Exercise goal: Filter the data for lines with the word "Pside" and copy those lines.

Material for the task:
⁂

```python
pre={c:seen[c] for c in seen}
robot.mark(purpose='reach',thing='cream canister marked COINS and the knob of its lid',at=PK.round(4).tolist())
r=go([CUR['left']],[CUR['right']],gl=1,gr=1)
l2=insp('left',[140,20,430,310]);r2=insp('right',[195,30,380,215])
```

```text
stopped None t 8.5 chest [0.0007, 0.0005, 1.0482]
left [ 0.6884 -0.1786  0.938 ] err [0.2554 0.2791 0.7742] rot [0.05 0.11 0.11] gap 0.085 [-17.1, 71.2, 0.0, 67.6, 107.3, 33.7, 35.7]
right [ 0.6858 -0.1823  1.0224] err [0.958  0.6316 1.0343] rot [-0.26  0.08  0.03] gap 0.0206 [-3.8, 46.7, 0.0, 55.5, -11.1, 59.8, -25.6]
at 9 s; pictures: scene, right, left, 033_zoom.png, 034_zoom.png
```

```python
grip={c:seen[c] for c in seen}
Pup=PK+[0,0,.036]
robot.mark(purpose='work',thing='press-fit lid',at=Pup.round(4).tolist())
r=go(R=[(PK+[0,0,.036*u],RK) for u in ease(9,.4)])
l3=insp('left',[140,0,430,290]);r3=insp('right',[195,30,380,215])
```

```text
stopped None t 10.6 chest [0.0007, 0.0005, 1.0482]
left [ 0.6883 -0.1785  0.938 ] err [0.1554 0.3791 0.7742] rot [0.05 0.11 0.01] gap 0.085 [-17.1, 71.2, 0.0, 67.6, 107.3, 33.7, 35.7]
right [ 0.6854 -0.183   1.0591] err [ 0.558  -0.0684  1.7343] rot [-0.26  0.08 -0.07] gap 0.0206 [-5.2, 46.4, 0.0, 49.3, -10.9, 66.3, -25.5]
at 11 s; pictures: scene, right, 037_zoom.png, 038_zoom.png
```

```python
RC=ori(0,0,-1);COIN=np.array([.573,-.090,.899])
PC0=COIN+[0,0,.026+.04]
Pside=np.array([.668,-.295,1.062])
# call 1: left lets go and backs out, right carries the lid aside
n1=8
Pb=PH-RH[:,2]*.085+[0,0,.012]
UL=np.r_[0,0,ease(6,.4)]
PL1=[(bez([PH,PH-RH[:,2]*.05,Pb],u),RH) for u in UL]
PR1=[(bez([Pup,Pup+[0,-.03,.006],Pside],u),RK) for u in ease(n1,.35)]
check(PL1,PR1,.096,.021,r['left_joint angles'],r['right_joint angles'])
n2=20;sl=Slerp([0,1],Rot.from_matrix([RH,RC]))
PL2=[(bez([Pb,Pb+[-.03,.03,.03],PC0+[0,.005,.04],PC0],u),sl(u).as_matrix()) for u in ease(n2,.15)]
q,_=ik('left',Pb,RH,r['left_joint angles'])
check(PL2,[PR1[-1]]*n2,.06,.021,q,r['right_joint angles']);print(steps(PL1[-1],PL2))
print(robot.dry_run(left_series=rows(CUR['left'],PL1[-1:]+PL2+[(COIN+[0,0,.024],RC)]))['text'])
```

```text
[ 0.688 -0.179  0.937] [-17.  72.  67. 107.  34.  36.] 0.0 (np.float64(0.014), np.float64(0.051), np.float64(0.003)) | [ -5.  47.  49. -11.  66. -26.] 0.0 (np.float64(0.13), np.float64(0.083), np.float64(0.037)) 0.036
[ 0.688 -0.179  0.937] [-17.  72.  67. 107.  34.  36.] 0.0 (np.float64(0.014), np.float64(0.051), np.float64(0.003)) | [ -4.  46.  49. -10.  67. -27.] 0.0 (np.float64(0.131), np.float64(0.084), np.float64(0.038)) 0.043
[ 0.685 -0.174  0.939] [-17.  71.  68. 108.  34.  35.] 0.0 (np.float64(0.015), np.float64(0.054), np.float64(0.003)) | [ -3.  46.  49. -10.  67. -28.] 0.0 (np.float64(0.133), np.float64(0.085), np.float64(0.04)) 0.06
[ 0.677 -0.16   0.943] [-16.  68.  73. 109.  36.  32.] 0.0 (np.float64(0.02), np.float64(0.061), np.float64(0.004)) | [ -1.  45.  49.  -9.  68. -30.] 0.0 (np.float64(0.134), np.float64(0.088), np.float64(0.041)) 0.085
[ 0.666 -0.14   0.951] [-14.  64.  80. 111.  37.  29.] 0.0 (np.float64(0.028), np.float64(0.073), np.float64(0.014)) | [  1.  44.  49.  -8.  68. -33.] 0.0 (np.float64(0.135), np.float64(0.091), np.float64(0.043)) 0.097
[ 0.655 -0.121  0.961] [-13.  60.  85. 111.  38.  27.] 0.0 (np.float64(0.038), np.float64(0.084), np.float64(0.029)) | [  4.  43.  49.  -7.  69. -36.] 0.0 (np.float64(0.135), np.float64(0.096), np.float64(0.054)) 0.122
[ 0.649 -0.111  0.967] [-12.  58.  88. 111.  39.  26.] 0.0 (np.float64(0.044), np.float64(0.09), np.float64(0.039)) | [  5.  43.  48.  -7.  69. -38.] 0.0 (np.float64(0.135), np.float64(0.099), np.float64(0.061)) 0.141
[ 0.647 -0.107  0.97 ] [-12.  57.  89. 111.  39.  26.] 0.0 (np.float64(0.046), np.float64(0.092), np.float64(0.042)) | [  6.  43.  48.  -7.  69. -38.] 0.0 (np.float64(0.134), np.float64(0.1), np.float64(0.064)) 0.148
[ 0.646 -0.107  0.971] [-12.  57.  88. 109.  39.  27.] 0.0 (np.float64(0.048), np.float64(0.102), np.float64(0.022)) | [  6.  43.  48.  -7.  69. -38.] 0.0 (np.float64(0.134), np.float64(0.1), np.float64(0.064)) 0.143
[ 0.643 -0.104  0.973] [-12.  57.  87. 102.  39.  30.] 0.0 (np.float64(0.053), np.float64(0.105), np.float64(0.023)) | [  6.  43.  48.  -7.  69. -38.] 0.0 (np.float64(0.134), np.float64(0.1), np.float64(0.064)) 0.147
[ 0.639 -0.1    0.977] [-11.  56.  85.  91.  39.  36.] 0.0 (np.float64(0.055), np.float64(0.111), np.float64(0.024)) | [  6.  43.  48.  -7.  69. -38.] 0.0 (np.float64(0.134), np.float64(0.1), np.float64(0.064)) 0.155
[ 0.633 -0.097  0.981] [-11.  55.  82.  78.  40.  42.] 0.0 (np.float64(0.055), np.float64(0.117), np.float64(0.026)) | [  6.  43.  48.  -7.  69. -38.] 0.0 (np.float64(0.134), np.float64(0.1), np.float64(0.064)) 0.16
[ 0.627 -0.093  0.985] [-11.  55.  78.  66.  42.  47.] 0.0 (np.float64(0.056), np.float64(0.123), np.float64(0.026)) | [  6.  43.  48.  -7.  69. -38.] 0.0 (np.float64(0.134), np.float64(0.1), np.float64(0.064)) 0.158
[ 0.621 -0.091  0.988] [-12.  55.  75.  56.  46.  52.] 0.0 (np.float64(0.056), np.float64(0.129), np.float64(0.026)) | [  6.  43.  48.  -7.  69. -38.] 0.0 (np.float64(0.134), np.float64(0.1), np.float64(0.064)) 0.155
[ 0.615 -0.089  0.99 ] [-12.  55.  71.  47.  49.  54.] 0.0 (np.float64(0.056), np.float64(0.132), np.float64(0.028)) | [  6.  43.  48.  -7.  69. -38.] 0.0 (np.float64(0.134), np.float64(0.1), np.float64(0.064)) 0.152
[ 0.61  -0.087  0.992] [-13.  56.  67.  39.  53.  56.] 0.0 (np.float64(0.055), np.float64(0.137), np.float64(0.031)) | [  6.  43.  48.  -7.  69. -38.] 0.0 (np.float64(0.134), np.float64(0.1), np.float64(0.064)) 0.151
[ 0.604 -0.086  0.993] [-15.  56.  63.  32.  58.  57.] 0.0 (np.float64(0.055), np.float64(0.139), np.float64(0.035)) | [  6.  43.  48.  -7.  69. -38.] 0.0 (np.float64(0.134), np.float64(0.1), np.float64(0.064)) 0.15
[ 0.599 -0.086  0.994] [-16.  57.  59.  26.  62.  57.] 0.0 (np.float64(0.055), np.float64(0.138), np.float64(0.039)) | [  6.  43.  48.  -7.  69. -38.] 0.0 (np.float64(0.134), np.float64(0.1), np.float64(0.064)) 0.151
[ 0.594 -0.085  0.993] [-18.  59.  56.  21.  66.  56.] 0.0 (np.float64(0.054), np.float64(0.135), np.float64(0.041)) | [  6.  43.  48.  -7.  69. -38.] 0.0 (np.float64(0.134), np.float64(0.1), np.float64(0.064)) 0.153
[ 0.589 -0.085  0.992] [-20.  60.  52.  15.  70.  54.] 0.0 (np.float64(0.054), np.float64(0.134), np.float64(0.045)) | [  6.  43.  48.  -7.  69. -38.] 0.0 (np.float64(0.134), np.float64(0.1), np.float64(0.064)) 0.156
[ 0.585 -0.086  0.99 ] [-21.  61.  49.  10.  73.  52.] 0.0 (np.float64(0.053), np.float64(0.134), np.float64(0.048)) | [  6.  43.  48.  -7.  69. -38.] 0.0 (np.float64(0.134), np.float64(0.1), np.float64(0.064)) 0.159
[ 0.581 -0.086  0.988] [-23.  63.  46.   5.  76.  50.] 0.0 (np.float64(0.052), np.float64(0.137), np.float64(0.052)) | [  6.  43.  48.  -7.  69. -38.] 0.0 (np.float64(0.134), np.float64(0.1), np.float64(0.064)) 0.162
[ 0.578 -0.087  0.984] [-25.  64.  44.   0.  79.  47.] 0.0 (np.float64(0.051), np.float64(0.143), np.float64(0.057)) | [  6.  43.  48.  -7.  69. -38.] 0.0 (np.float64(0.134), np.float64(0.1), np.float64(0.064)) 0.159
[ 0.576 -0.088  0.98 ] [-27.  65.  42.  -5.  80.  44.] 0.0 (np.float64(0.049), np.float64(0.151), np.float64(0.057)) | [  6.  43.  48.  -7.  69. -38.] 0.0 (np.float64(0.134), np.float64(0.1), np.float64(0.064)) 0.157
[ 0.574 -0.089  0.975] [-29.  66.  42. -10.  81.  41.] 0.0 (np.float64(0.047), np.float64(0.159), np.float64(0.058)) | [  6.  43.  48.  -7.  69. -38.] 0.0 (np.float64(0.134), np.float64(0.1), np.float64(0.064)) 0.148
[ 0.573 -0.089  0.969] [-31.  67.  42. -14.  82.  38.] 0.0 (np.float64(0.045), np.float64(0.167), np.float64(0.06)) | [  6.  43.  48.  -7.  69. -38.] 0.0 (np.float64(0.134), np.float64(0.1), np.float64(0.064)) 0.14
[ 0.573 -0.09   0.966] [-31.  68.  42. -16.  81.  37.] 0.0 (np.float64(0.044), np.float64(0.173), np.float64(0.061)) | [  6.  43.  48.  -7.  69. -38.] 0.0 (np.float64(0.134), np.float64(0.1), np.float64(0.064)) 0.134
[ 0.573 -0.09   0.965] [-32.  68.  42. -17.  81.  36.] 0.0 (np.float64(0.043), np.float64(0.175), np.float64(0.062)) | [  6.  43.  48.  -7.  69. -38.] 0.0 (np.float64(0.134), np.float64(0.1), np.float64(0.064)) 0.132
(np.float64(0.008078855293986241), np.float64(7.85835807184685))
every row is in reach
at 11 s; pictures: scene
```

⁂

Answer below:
Pside=np.array([.668,-.295,1.062])
PR1=[(bez([Pup,Pup+[0,-.03,.006],Pside],u),RK) for u in ease(n1,.35)]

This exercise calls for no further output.